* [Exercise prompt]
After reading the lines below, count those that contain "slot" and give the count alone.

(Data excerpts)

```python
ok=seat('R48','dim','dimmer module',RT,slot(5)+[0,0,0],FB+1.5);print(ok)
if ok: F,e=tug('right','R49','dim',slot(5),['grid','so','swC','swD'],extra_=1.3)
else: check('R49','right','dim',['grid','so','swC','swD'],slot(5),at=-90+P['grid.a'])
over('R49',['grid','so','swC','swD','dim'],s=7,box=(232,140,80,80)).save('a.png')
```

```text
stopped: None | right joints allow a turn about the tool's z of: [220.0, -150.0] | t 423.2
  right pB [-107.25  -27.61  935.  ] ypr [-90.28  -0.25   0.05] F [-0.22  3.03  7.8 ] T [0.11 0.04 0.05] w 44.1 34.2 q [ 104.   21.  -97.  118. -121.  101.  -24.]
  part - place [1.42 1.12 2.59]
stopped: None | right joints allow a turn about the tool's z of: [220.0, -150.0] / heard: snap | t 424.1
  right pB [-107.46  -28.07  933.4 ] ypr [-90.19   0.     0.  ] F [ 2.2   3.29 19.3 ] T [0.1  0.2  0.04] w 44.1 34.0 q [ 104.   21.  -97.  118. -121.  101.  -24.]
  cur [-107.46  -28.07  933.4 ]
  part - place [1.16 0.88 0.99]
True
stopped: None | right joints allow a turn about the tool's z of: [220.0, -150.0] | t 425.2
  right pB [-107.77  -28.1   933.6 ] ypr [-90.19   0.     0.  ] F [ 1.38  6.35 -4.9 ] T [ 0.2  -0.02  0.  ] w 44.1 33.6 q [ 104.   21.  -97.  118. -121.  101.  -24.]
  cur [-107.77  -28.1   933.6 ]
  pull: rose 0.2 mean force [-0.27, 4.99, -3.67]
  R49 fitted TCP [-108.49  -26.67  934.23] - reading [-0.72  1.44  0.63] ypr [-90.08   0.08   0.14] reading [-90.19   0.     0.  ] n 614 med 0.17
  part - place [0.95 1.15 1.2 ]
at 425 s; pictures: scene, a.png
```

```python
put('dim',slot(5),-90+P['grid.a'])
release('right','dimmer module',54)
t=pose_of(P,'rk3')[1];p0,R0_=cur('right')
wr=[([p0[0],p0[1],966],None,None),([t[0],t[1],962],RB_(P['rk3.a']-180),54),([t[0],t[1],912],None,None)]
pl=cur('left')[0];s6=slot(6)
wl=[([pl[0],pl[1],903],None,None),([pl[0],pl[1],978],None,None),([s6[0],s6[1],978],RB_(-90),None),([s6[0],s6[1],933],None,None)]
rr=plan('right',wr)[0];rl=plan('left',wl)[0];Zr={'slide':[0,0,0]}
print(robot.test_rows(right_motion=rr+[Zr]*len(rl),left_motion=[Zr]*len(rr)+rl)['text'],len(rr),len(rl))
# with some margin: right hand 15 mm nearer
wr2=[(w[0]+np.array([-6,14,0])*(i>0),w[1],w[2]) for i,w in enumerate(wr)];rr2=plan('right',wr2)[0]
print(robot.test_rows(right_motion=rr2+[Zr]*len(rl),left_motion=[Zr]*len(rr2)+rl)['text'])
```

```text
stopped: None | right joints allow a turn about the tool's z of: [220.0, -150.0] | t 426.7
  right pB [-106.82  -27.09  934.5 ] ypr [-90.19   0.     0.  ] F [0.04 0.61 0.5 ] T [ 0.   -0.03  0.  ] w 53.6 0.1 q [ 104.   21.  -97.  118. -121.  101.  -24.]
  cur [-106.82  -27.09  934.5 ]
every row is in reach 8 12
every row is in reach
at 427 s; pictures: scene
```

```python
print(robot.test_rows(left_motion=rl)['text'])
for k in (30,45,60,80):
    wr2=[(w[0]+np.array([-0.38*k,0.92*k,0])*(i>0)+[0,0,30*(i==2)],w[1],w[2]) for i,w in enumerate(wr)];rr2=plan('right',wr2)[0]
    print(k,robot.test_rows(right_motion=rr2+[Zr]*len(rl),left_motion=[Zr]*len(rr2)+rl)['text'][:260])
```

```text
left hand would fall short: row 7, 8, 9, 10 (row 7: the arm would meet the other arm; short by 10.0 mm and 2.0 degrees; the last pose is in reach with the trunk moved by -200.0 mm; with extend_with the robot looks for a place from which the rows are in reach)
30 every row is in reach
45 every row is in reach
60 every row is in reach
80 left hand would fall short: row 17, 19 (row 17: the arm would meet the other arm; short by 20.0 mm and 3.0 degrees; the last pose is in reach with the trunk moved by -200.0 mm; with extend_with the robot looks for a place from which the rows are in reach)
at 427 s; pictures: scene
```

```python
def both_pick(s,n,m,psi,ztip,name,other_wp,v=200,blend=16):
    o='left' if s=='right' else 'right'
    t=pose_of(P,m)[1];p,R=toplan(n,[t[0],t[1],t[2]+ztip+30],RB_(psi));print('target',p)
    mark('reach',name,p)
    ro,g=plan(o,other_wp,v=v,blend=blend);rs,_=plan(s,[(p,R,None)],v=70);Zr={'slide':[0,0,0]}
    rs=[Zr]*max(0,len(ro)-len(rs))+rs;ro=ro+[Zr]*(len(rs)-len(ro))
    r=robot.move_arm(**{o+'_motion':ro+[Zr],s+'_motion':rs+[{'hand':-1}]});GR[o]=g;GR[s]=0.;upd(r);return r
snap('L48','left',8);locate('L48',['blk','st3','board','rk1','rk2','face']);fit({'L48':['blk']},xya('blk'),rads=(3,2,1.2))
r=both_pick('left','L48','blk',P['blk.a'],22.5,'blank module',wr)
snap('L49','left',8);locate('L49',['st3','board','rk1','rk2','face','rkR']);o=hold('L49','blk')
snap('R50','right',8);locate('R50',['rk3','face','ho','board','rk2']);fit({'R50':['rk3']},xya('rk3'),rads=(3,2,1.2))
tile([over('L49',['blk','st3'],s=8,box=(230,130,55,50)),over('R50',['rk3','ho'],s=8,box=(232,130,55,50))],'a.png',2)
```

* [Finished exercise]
5